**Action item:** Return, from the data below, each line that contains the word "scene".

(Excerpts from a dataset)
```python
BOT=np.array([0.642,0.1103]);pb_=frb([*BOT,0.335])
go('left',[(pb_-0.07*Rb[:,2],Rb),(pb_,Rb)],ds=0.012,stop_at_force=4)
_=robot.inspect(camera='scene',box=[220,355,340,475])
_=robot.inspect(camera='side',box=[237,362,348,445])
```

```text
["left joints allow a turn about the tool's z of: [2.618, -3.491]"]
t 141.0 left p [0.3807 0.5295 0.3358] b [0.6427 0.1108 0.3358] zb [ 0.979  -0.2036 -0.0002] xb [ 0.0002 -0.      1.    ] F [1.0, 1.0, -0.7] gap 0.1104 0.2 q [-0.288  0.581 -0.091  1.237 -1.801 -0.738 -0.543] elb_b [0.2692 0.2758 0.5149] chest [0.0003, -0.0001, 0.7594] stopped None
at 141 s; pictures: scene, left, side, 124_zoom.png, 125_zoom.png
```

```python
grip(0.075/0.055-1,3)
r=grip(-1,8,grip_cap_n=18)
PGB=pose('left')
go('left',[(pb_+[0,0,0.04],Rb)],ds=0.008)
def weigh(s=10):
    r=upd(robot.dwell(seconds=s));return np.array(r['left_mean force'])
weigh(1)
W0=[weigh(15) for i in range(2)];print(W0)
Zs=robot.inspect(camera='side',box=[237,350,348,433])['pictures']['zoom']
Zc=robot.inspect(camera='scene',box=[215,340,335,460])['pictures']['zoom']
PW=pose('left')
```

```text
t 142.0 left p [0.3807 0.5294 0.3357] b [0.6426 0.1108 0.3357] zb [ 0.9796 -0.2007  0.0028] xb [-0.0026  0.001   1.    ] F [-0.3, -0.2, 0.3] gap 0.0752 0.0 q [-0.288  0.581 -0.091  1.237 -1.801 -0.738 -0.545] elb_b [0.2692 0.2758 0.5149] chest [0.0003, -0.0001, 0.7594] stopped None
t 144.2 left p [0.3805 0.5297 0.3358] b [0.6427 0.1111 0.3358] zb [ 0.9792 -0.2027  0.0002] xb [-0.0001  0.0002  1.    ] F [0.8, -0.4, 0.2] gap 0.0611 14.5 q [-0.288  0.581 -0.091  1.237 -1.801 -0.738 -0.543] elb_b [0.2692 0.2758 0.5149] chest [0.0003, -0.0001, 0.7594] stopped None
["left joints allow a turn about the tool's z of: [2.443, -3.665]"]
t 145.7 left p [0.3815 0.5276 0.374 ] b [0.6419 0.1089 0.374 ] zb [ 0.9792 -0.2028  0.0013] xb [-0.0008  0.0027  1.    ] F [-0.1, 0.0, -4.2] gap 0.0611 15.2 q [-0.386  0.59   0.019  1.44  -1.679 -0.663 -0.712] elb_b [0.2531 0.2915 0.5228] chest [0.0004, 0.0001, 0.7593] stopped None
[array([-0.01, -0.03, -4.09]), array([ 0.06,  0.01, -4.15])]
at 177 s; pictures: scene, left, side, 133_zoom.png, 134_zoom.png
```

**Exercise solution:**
_=robot.inspect(camera='scene',box=[220,355,340,475])
at 141 s; pictures: scene, left, side, 124_zoom.png, 125_zoom.png
Zc=robot.inspect(camera='scene',box=[215,340,335,460])['pictures']['zoom']
at 177 s; pictures: scene, left, side, 133_zoom.png, 134_zoom.png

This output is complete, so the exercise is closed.